On the other side of his
handwritten list, which he had tallied up on the back of the morning program, my husband included clover; opium lettuce; prickly lettuce, wild cabbage; plantain and
milk thistle.  He added something
called cleevers, shepherd’s purse, sticky weed and purslane.  He also listed  flea
bane for dogs.  If only he had brought some of that home for our dog.  And finally he included dock.
Who would have thought all that food is freely available down by the Merri creek or in any other vacant
allotment where land has been left to go to seed.  
When land is left unattended for long periods, my husband tells me, the plants that spring up tend to be plants from the past – heritage plants – those whose seeds might lie for decades dormant in the soil only to reappear when conditions
might be tough for other plants, but ideal for these hardy specimens.

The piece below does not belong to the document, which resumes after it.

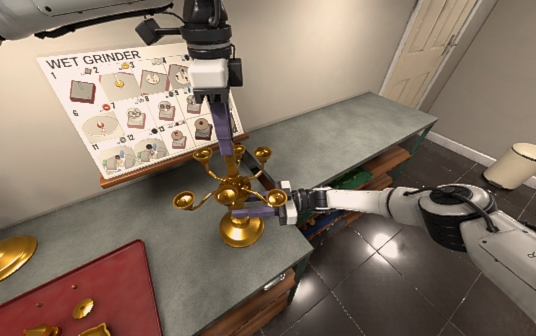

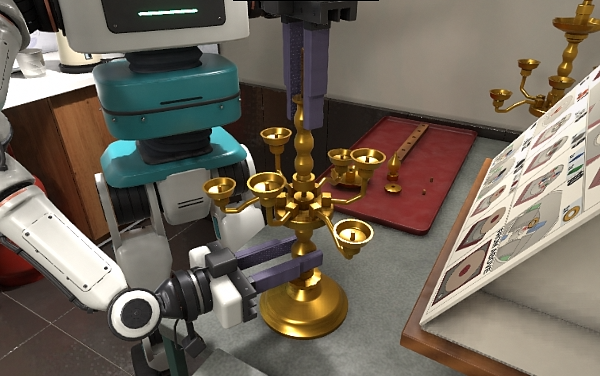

It puts me in mind of writing.  Next Sunday I’m off to a non-fiction
writing class under the guidance of Leslie Cannold.  I need to do something in the direction of turning my thesis
into a book and I figure a new voice, some new input, might well get me started.  
It’s not true that I have not
started.  I have written most of
it, but maybe I’m in need of some of these old hardy plants that come out in
times of want.  The manicured stuff
seems stale now, like an over attended garden filled with exotics and pruned trees.  
I prefer natives and
I prefer a degree of disorder, a country garden where you can never be sure
what you might find around the next corner.